Mneawhile it appears that a new level of complexity has been added to the peace process. In addition to IGAD-led talks in Addis Ababa, South Africa is spearheading a separate initiative. It wants to reunite the three factions of the ruling SPLM party, under the so-called Arusha Agreement.

South Sudan President Salva Kiir and rebel leader Riek Machar shake hands.
Previous ceasefire deals between President Kiir (right) and Machar (left) have failedImage: Reuters/T. Negeri

The Arusha Agreement, signed in January 2015, sets out how divisions in the SPLM might be overcome.

"The real issue is the will to commit and to respect what we have agreed and signed in Arusha. We are not seeing that. Riek is not accepting Arusha and Salva is not respecting Arusha," Oyai Deng, a former minister of national security and member of SPLM G10, one of the three SPLM factions, told DW in an interview.

The '10' in Deng's group refers to10 former political detainees. According to the former minister, the Arusha Agreement could turn into yet another failed process in South Sudan's quest for peace.

Accusations and counter-accusations

Earlier this month, a delegation of the exiled G10 returned to Juba for the first time since the crisis erupted. The visit was hailed as a first step to healing the splits within the SPLM. But in the absence of Riek Machar's faction, the initiative lacked the impact South African mediators were hoping for.

Machar's conspicuous absence also helped the South Sudanese government to position itself more favorably ahead of the upcoming peace talks in Addis Ababa.

President Salva Kiir's spokesman Ateny Wek Ateny blamed the rebels for imposing unrealistic demands – the rebels have levelled the same allegation at the government.

"It is the intransigency of the rebels that has led to the peace deal not being signed. But the government is genuine, the government is negotiating in good faith," Wek Ateny rold DW..

Calls to silence the guns

The world's youngest nation has been engulfed in a civil conflict since December 2013, when a power struggle between President Salva Kiir and his former deputy Riek Machar turned violent.

South Sudan President Salva Kiir and rebel leader Riek Machar shake hands.
Previous ceasefire deals between President Kiir (right) and Machar (left) have failedImage: Reuters/T. Negeri

There have been numerous cessation of hostilities agreements but they have all failed to stop the fighting. Thousands have died in the fighting and over 2 million have been displaced.

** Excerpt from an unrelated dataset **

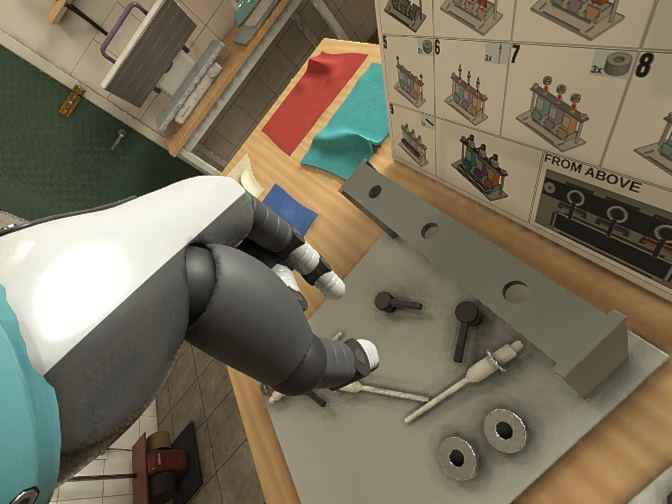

Analysts say the drive for greater territorial control ahead of the next round of peace talks has contributed to the most recent surge in fighting on both sides.

Many observers say what is really needed is a cessation of hostility agreement that can be enforced, thereby giving leaders a chance to work out a viable peace deal.

But a workable ceasefire pact doesn't appear to be on the table in Addis Ababa.